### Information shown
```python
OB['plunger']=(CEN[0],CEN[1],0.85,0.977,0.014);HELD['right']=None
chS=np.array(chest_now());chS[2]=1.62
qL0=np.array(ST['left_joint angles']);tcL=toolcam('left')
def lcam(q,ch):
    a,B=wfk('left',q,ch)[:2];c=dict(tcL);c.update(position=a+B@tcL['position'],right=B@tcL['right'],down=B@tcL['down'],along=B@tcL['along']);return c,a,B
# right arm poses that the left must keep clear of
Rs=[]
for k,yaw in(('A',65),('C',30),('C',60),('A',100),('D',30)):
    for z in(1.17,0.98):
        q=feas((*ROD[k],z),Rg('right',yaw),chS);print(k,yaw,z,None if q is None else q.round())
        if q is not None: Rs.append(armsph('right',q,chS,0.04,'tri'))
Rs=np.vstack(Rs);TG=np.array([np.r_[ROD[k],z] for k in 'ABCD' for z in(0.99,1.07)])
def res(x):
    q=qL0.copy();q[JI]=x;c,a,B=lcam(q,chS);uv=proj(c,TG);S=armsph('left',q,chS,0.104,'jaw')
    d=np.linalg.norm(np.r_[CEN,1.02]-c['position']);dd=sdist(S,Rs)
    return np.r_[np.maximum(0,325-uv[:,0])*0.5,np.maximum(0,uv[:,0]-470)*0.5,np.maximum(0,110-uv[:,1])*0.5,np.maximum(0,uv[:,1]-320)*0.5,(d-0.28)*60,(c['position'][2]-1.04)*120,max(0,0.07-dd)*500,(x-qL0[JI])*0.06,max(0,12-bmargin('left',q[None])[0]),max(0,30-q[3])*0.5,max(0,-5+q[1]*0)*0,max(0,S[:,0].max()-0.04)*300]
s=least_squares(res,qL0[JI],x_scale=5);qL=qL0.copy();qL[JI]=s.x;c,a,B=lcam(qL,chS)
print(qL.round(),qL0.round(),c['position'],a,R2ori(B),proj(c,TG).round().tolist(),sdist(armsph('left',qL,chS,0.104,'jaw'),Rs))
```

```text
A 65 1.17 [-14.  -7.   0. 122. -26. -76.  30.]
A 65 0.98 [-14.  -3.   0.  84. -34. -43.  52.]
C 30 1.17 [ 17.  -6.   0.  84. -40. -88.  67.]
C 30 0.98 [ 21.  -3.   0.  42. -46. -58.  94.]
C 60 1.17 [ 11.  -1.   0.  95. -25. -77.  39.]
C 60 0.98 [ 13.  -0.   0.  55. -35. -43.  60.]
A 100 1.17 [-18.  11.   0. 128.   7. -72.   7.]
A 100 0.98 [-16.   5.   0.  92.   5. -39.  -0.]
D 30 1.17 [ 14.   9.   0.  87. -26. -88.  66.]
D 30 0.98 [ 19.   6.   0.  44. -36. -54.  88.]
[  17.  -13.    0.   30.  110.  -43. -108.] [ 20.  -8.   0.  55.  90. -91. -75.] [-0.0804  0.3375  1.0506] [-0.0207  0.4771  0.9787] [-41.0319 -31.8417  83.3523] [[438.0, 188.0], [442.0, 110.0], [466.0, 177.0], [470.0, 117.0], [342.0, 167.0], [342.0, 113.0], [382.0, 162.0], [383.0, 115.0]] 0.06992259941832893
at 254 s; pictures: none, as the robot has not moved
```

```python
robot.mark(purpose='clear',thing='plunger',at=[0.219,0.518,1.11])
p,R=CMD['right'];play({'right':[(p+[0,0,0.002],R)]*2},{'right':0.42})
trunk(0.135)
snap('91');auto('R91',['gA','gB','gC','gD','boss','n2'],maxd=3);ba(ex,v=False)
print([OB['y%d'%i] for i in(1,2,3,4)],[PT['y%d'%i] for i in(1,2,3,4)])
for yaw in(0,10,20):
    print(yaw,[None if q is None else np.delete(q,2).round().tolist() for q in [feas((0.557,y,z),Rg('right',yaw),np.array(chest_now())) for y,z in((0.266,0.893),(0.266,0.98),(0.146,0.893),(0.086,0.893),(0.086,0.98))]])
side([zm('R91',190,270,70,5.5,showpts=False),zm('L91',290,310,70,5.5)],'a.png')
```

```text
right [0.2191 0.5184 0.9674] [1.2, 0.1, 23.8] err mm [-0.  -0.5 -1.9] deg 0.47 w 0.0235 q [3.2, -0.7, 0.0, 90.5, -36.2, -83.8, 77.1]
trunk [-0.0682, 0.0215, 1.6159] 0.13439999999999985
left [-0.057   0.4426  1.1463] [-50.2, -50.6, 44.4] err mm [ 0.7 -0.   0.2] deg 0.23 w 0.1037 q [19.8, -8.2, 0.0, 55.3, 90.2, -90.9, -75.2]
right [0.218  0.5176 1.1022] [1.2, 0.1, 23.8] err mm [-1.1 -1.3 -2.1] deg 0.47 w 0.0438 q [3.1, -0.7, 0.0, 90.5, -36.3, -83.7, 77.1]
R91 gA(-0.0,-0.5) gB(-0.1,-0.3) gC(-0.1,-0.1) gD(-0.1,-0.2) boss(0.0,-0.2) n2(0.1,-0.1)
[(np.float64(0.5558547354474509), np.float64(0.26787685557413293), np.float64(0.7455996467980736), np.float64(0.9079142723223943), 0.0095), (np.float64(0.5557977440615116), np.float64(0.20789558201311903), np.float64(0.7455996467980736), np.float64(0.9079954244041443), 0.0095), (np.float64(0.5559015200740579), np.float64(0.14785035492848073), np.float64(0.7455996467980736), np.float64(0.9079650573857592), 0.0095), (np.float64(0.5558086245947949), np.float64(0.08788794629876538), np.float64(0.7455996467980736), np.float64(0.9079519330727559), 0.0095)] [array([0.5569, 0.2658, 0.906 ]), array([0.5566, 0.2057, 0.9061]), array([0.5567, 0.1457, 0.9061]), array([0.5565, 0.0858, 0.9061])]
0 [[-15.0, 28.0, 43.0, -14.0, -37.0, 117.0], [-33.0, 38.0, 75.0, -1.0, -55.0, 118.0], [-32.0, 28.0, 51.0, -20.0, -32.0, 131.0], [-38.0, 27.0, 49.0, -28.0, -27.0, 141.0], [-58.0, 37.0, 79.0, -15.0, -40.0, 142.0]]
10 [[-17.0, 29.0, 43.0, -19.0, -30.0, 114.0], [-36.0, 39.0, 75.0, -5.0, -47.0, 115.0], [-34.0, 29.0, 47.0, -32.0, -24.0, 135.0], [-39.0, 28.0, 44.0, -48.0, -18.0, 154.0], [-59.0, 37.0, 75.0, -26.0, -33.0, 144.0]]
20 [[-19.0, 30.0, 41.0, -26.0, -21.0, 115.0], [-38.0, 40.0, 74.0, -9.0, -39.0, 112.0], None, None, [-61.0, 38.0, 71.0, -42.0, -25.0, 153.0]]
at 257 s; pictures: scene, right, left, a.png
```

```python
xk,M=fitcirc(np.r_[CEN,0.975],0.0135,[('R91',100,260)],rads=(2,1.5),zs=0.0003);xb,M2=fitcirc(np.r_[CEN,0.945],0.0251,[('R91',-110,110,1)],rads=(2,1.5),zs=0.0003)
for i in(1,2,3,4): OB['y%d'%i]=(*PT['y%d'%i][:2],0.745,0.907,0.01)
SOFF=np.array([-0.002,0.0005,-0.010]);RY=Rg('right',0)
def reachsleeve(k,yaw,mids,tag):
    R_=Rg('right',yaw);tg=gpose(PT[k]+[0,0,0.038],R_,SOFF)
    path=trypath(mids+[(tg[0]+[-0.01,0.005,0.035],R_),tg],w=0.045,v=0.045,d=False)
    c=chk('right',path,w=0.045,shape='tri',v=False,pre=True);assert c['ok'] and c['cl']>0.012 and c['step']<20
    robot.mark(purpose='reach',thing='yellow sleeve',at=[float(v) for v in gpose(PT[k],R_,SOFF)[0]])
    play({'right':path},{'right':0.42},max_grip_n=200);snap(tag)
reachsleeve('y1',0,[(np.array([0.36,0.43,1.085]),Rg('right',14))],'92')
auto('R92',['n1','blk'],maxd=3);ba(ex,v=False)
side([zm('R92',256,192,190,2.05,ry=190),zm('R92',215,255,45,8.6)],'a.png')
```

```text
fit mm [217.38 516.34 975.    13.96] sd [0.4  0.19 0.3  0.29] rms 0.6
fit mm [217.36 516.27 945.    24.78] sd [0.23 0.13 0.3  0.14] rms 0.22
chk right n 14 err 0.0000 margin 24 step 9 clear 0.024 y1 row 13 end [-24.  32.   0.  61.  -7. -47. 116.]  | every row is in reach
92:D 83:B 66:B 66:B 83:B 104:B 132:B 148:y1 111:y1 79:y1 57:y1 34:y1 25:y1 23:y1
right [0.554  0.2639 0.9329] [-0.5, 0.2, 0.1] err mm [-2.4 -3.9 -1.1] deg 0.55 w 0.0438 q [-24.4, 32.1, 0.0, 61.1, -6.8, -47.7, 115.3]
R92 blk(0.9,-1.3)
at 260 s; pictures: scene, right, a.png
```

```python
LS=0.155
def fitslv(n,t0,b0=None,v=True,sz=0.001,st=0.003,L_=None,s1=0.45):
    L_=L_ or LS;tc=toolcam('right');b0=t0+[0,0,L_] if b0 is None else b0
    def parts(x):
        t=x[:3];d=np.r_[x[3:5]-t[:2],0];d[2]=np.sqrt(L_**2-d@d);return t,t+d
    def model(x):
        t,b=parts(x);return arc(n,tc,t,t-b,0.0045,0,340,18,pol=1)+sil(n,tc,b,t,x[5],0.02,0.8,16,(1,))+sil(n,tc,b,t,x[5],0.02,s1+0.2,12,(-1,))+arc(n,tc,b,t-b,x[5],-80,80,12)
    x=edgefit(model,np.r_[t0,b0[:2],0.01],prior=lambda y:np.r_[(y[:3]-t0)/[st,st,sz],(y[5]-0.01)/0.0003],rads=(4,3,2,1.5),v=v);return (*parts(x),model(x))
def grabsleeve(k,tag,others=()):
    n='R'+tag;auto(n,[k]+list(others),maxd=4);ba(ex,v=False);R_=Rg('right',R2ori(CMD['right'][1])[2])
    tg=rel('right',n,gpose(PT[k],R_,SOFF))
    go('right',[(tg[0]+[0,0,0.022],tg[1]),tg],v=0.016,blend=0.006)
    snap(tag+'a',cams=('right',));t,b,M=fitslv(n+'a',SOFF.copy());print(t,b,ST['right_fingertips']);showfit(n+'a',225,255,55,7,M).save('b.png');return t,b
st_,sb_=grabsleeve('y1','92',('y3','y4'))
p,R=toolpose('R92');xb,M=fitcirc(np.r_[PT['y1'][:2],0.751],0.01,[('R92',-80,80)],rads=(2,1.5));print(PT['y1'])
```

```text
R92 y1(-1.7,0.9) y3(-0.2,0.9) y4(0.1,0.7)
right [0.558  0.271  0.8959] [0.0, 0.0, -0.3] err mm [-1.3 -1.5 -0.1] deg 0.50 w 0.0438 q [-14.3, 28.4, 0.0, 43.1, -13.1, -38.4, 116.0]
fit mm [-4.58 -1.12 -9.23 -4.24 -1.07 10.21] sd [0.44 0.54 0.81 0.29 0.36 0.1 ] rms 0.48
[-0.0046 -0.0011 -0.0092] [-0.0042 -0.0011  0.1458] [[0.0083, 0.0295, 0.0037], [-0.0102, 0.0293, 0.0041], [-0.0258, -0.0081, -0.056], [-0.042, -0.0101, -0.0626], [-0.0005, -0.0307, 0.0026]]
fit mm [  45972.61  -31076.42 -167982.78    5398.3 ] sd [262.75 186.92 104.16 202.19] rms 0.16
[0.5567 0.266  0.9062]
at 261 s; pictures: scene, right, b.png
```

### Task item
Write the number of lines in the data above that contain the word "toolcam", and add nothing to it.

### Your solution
2